International Herb of Intrigue

Begin your own Age of Discovery with surprising, delightful pelargoniums, the International Herb Association’s 2006 Herb of the Year.

| June/July 2006

The 2006 Herb of the Year has a long history of delighting Western civilization with its unusual, delicious scentssurprising flavors and broad variety of cultivars. Our romance with pelargoniums began, appropriately, in a dramatic moment in history. When 15th-century Portuguese navigator Bartolomeu Dias rounded the Cape of Good Hope in 1488, he shattered the boundaries of the Old World. The beginning of a period called the “Age of Discovery” — a time when exploration and knowledge of the physical world flourished — the world was suddenly turned upside down as Europeans traveled the globe, discovering new lands, civilizations, animals and plants. Plant explorers such as John Tradescant (circa 1570s to 1638), gardener to Charles I, brought many exotic plants home to the great houses of Britain, Spain and France.
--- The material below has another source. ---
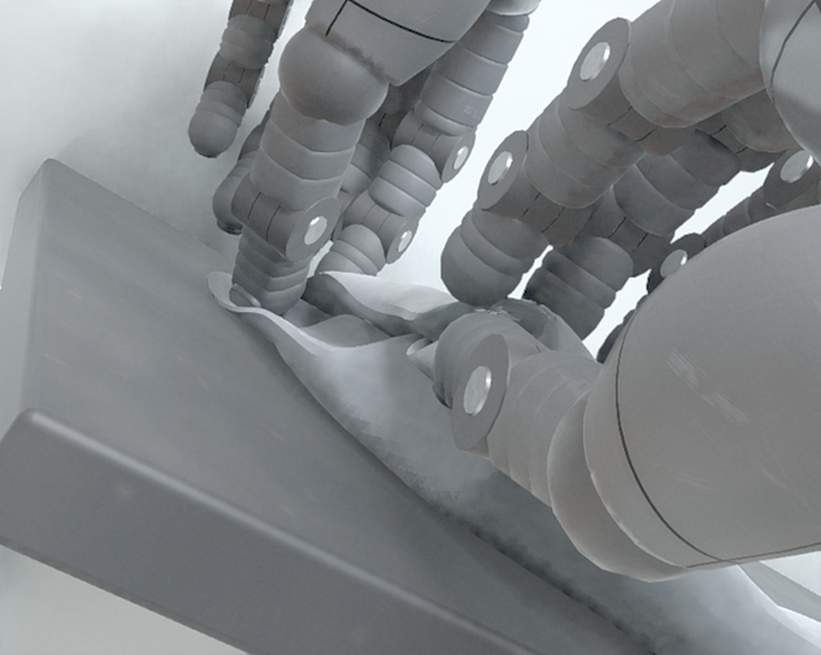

Early in the 17th century, Tradescant returned to England with a South African native he called sweet Indian storksbill. What Tradescant thought was a variety of geranium was actually Pelargonium triste, the first pelargonium introduced to Western Europe. The new plant species delighted the royalty and upper classes and soon gained immense popularity as it spread across Europe.

A Case of Mistaken Identity

It wasn’t until 1789 that Tradescant and his contemporaries’ mistake was recognized, when French botanist Charles-Louis L’Héritier de Brutelle differentiated between the genera Geranium and Pelargonium within the Geraniaceae family. That early confusion has influenced these sweet-smelling plants into modern times — although they are recognized as two different plants, many people still call pelargoniums by their common name, scented geraniums. When they finally recognized it as its own genus, botanists named pelargoniums for the Greek word pelargos, meaning “stork,” because their seedpods resemble the bird’s beak.

Confusion and misnaming still are rife among the Pelargonium cultivars. Years of hybridizing, lost or inaccurate records and some growers’ habit of renaming plants for marketing purposes all have contributed to the problems. Labels are often inaccurate, so it is wise to consult a good reference book when purchasing pelargoniums (click here for a few recommendations).

Enchanting Throughout History

Native to southern Africa, pelargoniums flourish in a warm, often dry climate. The genus Pelargonium embraces some 250 species, with a wide range in leaf size and shape, growth habits, and flower color and scent. The plants’ distinct aromas are one of their most enchanting aspects — the leaves (and sometimes flowers) of the various cultivars boast the scents of rose, lemon, citrus, mint, fruit, nuts or spices.

These unique traits helped secure the early popularity of scented pelargoniums as they spread across England and the rest of Europe: Artists painted them; hostesses floated lemon-scented leaves in fingerbowls; housekeepers tossed them with fragrant herbs for both dry and wet potpourri; botanists experimented with hybrids; and cooks used them in jellies, sauces, cakes and puddings.